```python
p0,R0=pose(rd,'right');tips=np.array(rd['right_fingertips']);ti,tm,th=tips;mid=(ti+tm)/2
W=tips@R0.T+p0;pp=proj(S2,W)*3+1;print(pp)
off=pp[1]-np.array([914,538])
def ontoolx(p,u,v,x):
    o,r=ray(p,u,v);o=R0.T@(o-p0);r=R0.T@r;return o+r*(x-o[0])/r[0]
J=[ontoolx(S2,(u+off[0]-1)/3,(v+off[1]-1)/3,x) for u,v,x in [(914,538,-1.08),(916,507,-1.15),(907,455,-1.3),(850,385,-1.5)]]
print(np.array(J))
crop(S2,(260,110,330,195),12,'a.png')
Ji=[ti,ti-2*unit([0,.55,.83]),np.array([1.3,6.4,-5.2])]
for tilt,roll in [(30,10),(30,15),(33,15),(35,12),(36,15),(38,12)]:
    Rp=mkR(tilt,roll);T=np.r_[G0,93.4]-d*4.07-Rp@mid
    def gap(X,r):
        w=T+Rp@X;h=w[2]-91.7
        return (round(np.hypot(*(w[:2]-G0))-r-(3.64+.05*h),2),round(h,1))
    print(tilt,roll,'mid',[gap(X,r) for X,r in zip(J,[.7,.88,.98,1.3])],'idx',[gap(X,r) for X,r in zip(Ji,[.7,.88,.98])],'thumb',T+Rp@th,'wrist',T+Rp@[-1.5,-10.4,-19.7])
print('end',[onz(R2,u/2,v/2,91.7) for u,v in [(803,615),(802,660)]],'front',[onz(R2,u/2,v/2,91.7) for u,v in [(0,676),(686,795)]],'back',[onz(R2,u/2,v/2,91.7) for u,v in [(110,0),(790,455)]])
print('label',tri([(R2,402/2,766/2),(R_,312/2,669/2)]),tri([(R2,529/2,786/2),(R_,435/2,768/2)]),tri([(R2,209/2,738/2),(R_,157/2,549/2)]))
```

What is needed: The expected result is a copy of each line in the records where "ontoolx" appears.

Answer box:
def ontoolx(p,u,v,x):
J=[ontoolx(S2,(u+off[0]-1)/3,(v+off[1]-1)/3,x) for u,v,x in [(914,538,-1.08),(916,507,-1.15),(907,455,-1.3),(850,385,-1.5)]]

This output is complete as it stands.